Scheitern ist oft gar nicht mehr so furchtbar, wenn es dann wirklich passiert. Wenn der Punkt erreicht, die Linie überschritten, das Fass endlich zum Überlaufen gebracht wird. Wenn es knackt und du weißt, das ist der Moment, auf den du all diese quälenden Stunden gewartet hast. In der Sekunde, in der das Kartenhaus über deinem Kopf zusammen schlägt und die Balken über dir brechen, kann man eigentlich nur erlöst seufzen und die Augen öffnen. Ohne Geräusch und manchmal auch in Zeitlupenoptik dabei zusehen, wie alles in und durch die Luft fliegt.
Dann ist die Zeit der Verkrampfung vorbei, das elende Warten auf die ersten Anzeichen einer Talfahrt, der verzweifelte Versuch, das aufzuhalten, was längst nicht mehr aufzuhalten ist, die knirschenden Zähne nachts, das bange Gefühl beim Verlassen des Hauses, der unsichere Blick in den Himmel mit der Ungewissheit, ob es an diesem Tag passiert. Dann ist der Schrecken vorbei, der einen durchfährt, wenn das Telefon klingelt, das Gefühl im Bauch beim Öffnen der Mailbox, das stumme Ausweichen des Blickes vor einem Spiegel.
Manchmal muss man sich richtig verlieren, die Teile nebeneinander ausbreiten und von oben anschauen, alles auseinander schrauben, weil man nur so die Chance hat, den Fehler zu finden. Die Arme dorthin, das Gewissen darüber, den Mut und die Angst nebeneinander in die Ecke, die sollen sich mal kennenlernen, vielleicht das Bauchgefühl mal an die Decke hängen dort, wo früher die Lampe war, und das Schlüsselbein, wohin mit dem Schlüsselbein, neben die Lilien vielleicht, wo auch schon die Hände liegen. Damit das Rauschen vorüber geht und das ständige Aufwachen in der Nacht. Damit einem die Worte wieder einfallen und nicht nur als Silben an den falschen Stellen herumstehen und stören. Es knackt, wenn man die Verbindungen löst, manch einer schreit auf, der andere krampft die Zehen in die Auslegware, um sein Gesicht nicht zu verlieren, dabei sollte auch dies auseinander geschraubt und mal ordentlich durchgepustet werden, damit es wieder passt.

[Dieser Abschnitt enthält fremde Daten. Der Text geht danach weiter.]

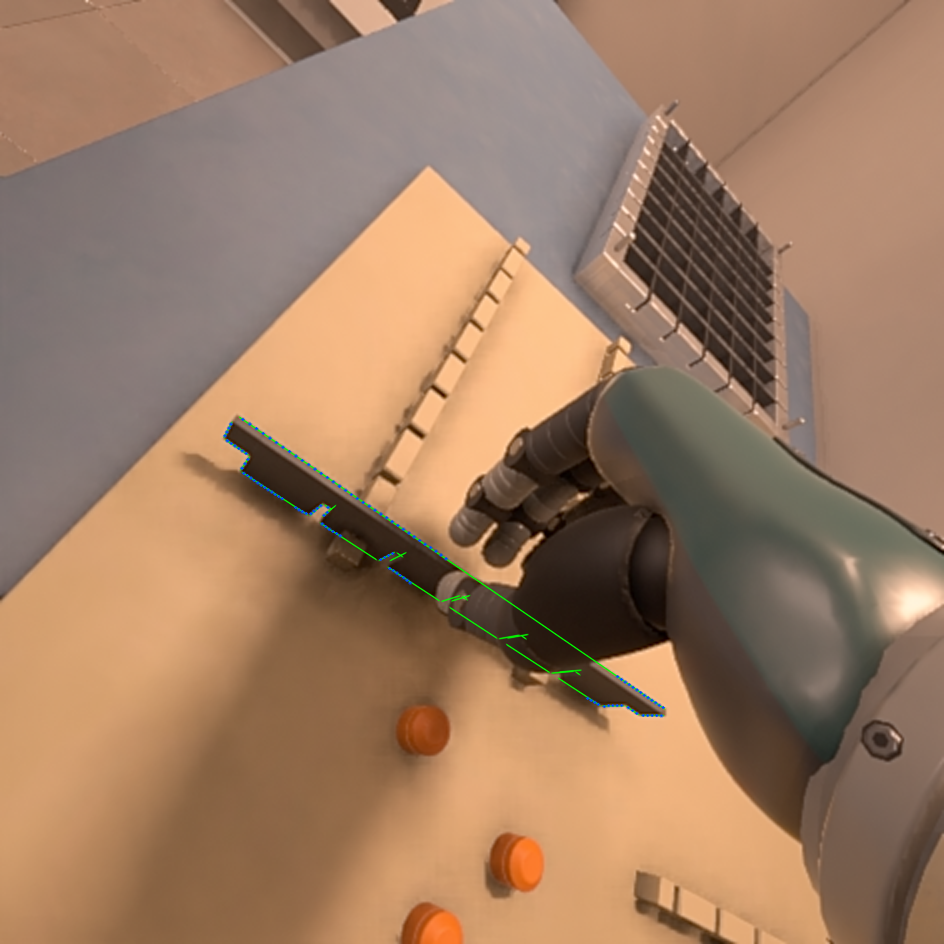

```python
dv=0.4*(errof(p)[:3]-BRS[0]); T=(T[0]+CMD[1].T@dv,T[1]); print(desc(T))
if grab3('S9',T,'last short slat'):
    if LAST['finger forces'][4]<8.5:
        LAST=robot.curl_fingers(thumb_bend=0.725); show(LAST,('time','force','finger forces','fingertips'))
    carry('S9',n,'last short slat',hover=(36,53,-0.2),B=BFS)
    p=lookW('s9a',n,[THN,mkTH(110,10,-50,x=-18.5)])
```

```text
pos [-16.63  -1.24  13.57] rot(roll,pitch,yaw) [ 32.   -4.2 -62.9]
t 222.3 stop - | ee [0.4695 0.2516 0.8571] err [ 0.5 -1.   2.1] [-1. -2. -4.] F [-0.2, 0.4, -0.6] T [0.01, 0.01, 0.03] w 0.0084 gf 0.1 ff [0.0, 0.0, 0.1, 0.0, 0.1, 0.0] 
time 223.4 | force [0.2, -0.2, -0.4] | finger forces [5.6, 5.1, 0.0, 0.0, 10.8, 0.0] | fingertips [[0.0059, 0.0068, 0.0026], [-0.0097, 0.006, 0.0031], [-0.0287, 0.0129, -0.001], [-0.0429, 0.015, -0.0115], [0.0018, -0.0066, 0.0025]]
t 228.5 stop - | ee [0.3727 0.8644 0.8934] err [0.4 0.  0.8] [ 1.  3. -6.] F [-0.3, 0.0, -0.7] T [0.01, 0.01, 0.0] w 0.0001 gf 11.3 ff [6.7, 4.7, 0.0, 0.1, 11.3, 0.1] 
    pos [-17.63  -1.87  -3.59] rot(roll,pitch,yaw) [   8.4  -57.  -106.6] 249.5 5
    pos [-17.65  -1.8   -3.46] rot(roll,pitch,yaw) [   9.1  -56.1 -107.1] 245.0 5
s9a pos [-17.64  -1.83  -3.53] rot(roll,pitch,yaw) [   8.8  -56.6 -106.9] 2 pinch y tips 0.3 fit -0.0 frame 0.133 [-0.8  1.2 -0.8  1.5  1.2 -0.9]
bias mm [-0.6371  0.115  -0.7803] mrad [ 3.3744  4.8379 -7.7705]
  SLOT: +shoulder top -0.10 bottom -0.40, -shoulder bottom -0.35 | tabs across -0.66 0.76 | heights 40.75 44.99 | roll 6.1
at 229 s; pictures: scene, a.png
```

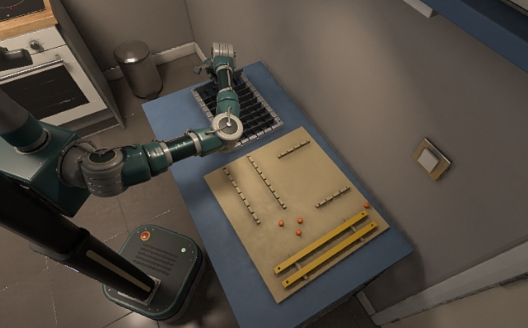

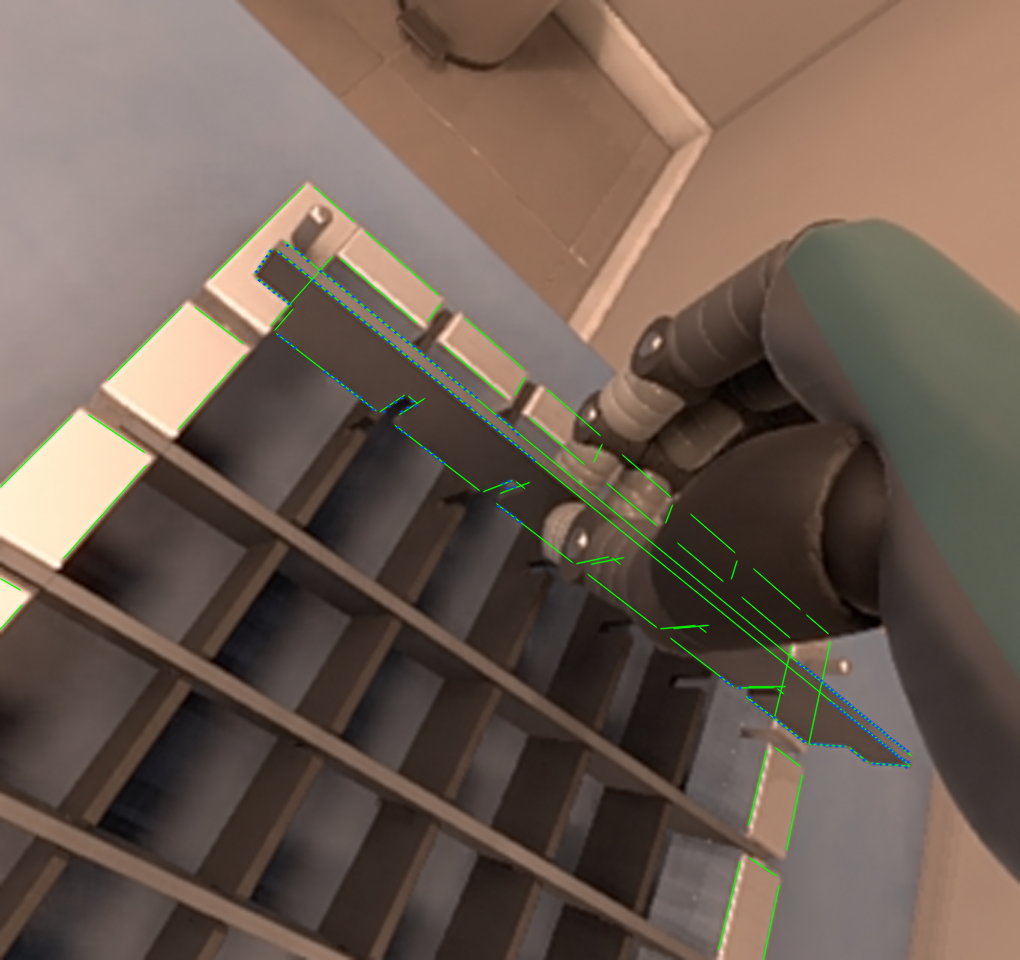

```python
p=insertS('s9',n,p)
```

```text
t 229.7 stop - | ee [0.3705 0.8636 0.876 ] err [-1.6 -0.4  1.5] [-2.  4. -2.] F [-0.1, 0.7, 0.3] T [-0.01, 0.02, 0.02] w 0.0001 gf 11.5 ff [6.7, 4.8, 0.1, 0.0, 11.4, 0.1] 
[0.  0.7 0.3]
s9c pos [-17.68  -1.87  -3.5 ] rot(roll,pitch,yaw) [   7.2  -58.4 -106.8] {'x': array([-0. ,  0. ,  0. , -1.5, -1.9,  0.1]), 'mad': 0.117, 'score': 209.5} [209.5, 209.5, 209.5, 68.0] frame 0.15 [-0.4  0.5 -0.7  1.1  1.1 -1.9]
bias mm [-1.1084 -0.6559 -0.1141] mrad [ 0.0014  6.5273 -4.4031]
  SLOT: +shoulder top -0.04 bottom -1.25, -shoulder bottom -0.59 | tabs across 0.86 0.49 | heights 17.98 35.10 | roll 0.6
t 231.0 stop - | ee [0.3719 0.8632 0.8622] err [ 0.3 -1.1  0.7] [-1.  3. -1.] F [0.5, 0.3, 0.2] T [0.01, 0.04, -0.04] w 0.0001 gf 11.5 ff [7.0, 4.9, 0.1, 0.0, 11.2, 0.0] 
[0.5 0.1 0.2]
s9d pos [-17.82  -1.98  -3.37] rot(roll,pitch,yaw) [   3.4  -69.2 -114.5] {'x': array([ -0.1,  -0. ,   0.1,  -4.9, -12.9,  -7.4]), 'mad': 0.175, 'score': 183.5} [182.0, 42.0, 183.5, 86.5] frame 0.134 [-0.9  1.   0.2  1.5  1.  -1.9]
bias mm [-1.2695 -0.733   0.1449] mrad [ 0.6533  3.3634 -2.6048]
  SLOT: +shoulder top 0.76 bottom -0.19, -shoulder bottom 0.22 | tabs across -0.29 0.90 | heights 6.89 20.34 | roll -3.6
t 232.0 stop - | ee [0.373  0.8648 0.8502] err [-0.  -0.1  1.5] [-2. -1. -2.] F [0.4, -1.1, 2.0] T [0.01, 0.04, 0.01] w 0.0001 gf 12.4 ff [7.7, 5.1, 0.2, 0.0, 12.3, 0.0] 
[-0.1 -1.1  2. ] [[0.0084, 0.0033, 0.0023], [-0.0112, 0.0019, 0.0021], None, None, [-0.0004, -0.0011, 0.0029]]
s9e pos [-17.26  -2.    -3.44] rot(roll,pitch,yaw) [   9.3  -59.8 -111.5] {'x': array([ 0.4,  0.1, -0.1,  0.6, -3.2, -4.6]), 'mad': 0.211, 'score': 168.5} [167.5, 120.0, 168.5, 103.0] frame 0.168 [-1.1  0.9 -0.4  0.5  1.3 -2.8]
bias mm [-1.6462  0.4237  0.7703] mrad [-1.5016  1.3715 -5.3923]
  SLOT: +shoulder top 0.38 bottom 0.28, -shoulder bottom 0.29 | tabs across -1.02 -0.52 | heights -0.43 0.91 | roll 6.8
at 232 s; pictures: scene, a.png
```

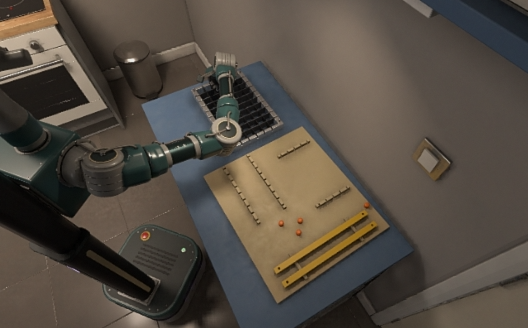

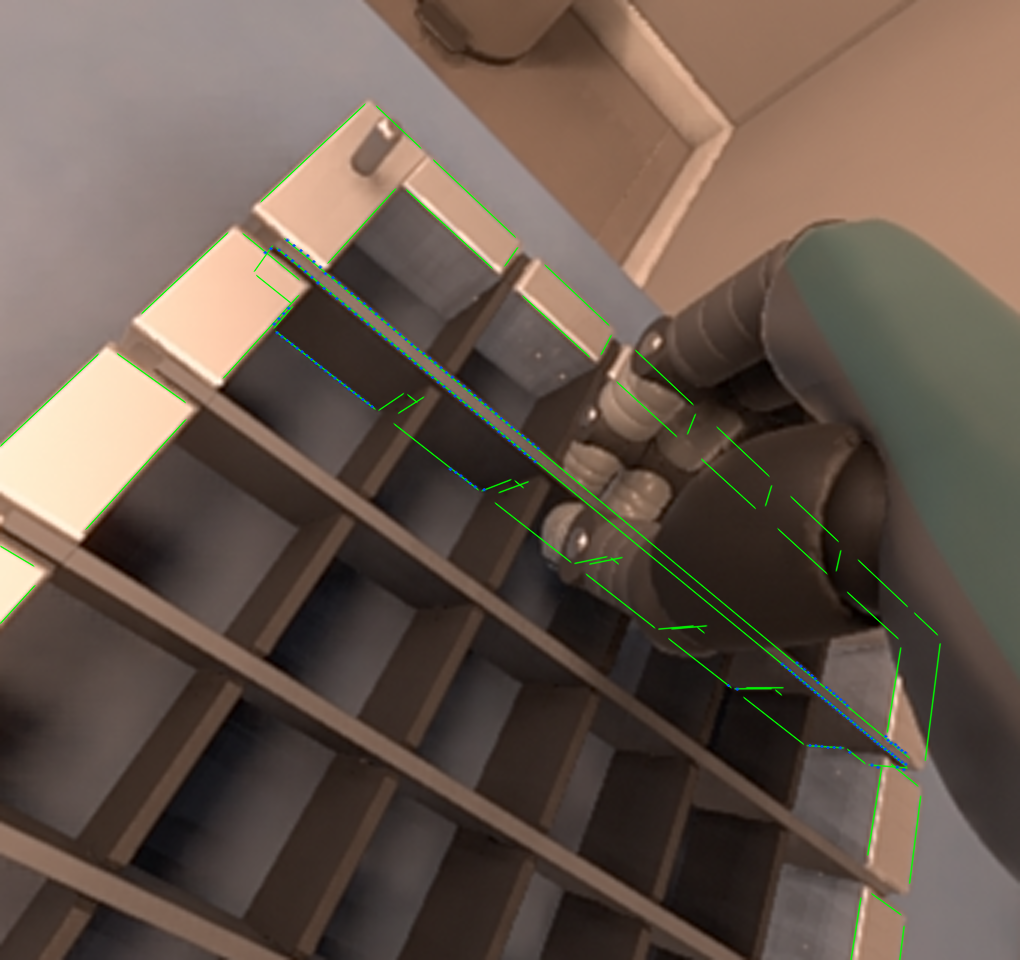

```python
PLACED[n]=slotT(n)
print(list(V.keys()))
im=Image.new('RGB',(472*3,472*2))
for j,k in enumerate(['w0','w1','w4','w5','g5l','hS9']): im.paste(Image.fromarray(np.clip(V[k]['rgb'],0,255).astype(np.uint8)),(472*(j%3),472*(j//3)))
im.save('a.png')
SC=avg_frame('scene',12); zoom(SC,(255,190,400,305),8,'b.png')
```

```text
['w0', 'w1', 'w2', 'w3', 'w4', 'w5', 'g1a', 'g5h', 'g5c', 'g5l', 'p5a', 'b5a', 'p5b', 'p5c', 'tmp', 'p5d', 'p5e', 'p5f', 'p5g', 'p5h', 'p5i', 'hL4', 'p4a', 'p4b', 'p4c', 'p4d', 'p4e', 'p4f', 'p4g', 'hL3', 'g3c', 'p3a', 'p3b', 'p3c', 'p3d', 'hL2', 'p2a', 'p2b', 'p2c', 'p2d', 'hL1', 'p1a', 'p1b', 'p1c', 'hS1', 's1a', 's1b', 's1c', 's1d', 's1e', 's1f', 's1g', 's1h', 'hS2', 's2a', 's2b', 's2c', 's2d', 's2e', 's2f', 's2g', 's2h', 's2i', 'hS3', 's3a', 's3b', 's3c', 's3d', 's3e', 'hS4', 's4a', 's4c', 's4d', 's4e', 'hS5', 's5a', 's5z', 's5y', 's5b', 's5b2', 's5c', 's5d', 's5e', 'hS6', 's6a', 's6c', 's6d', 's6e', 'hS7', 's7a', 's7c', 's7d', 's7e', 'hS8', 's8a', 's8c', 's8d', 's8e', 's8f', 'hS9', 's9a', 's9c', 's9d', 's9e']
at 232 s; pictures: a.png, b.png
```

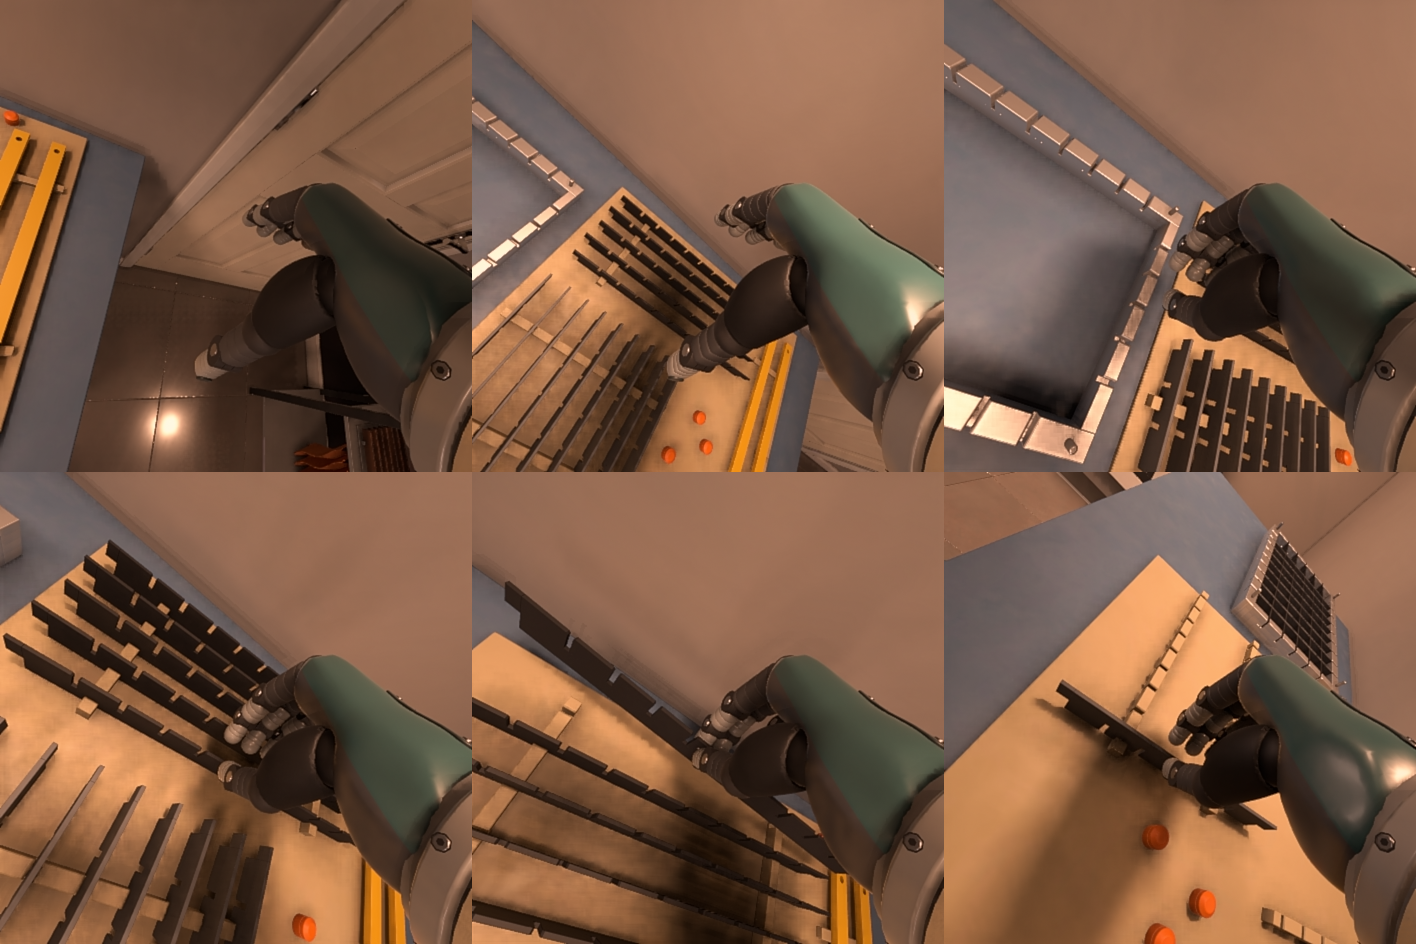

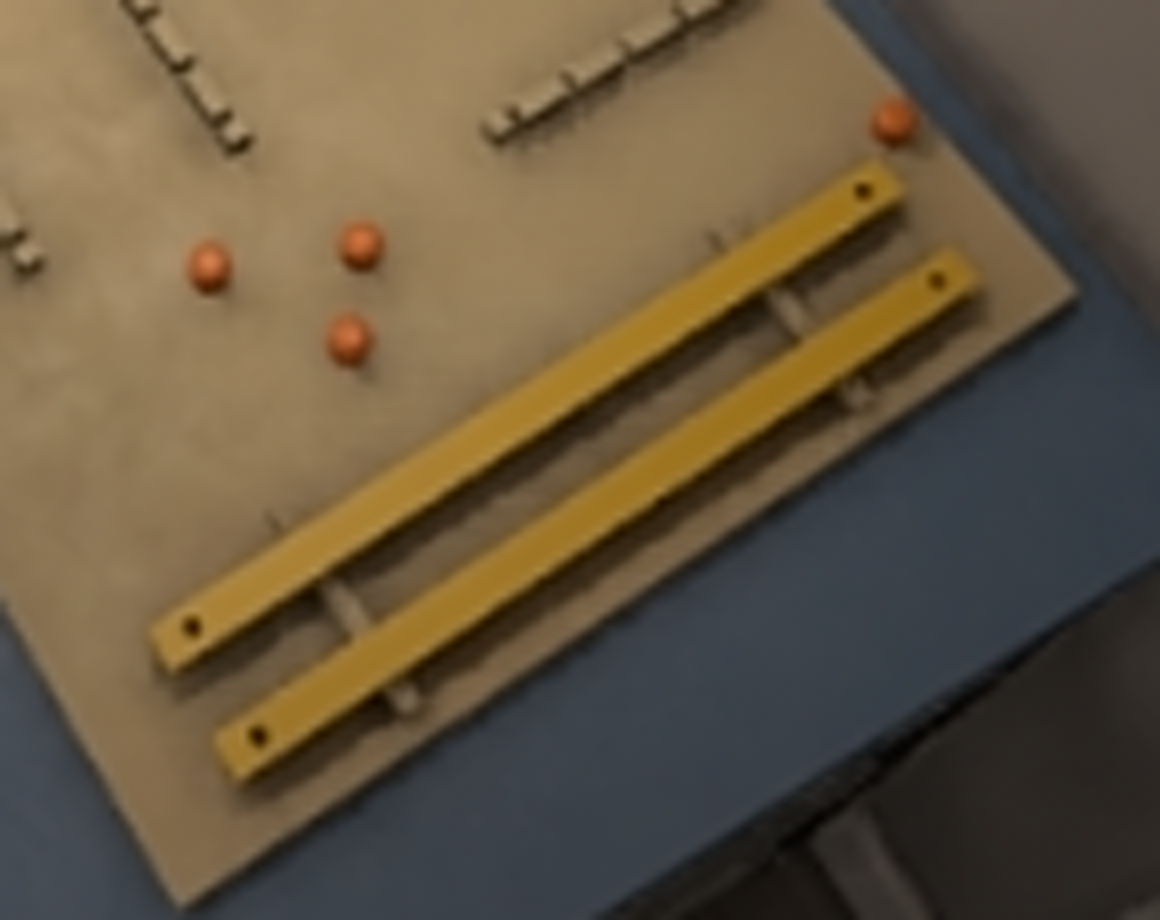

Und weil es auch wie das Gefühl ist, wenn man nach einem anstrengenden Film im Kino die Bauchmuskeln wieder locker lässt, sich aus dem Sitz und aus seiner Passform erhebt, den süßsalzigen Geschmack wie gegoren noch im Hals hat und dann raus an die frische Luft tritt. Die Welt ist nicht stehengeblieben, aber plötzlich fühlt sich jeder Schritt wieder an, als habe er eine Bedeutung. Am nächsten Morgen ist dann alles wie immer. Endgültig scheitern ist wie die Erleichterung am Morgen, vom schlechten Film am Abend nicht geträumt zu haben. Eine Überwindung, das G am Ende des Wortes, weil man sie schon hinter sich hat, die Sache in dem Moment, wo man sagt, man sei gescheitert, der Vergangenheit angehört.